Both systems also allow you to gift a ride, meaning you can send a car to pick up someone else and pay for it via your app.

The main downside is Zoomy’s lack of drivers. In Wellington, it doesn’t have the critical mass yet to ensure the availability of a car at any given time, especially outside the CBD. We waited 15 minutes for a ride on a few occasions and more than once were unable to find any drivers at all.

Overview: Zoomy is the local equivalent to Uber. Though the lack of drivers and the occasional glitch puts Zoomy behind Uber, if you want to support a Kiwi ride-share it’s your best option.

Green Cabs

Ease of use: B
Ease of payment: C
Overall grade: D

Locations: Auckland, Wellington, Christchurch, Dunedin, Queenstown.

App: The Green Cab app is almost exactly like a ride-share app. It pinpointed our location on the map and showed cars in the area. It also showed the driver on its way to us. However, it was far from perfect.

Oddly, the app assumes your destination is the same as where you’re being picked up from. The booking page required a lot of input, including having to change from the default “pay with cash” option (just like a normal taxi ride) to your credit card. On the flip side, the options allow you to specify the number of passengers and any luggage you have. You can even book an electric car.

Stored credit cards don’t automatically charge. The driver has to send through the charge, then you get a notification on your phone, which you have to authorise. It takes a long time, more so if you’re in a place with spotty mobile coverage. It also means you can’t just get out of the car and walk away. Paying with cash or card may be quicker, but defeats the purpose of having the app.

Green Cabs’ large fleet of cabs means you can get a ride fairly quickly.

Overview: If you like the simplicity of a ride-share but, for whatever reason, prefer a traditional taxi company, then the Green Cabs’ app is OK.

ihail

Ease of use: C
Ease of payment: E
Overall grade: F

Locations: Auckland, Wellington, Christchurch, Hamilton, Tauranga, Hawke’s Bay, Dunedin, Palmerston North, Nelson, Rotorua, Whangarei, New Plymouth, Taupo.

App: In New Zealand, ihail is used by with Blue Bubble/Co-op taxis and replaces its old app. Though ihail is used by taxi companies in several countries (UK, USA, Australia, and Canada), it leaves a lot to be desired.

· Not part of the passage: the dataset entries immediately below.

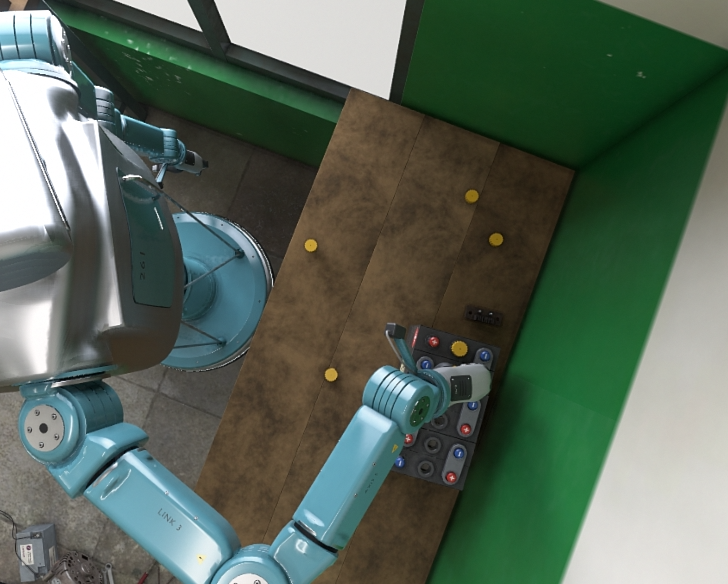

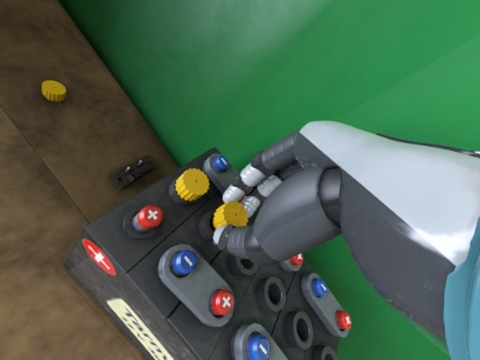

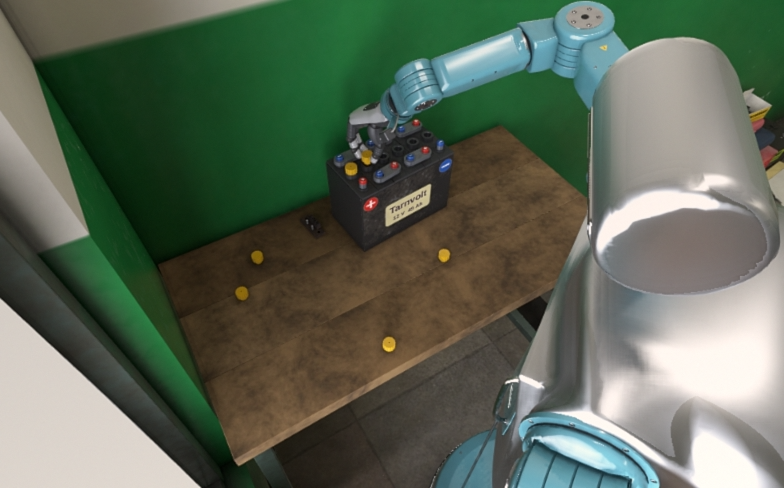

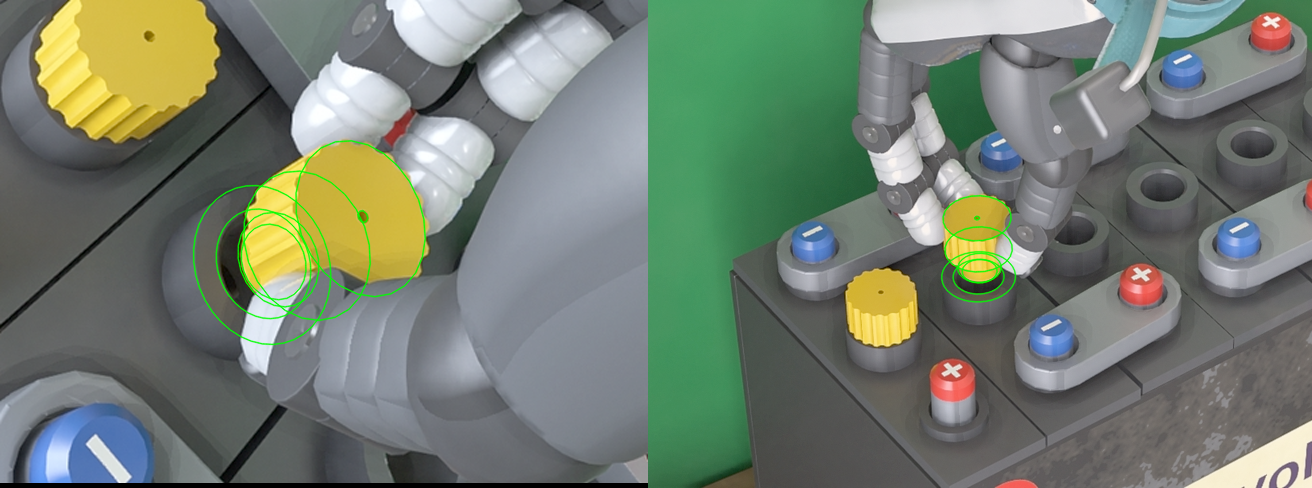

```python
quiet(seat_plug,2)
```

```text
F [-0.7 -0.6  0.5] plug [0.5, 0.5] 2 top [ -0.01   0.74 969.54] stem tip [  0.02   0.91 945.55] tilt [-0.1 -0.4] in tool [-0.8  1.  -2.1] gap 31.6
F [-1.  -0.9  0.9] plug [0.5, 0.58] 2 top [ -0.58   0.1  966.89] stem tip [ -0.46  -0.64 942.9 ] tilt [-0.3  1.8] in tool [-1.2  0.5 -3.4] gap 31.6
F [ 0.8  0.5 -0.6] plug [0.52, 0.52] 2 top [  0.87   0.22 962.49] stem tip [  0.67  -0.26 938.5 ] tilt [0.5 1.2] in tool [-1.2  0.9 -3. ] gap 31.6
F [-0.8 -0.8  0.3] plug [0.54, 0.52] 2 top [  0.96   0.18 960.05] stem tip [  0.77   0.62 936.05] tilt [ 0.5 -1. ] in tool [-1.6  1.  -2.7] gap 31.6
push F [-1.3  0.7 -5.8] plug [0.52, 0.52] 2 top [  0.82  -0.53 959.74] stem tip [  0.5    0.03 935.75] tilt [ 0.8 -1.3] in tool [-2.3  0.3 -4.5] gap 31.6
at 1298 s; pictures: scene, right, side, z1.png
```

The app puts your ride request through the taxi company and it’s sent to drivers, bypassing the usual dispatcher. The app has GPS so you can see where your driver is, even though they only have a written address to find you. This meant on one occasion the driver couldn’t find the residential address for the pick-up and even turned into the wrong driveway.

Paying is also complicated. Despite loading credit card details and specifying that we’d pay for the ride via the app, the driver asked for payment as usual. The driver then had to load all the details into his computer, including a code generated by the app. The process took almost twice as long as paying via card or cash and incurred a small fee (which the driver added without initially explaining).

Using the ihail app made everything more difficult, to the point where we reckon using the old system of ringing the call centre would have been easier.

The only good thing about using ihail is that there are a lot of Blue cabs on the streets, so you’ll always get a ride, and you can use it in the countries mentioned above – though we doubt it’s any better overseas.

Overview: The only thing we’d recommend this app for is if you don’t want to listen to the cab company’s hold music on the phone. Other than that, it’s rubbish.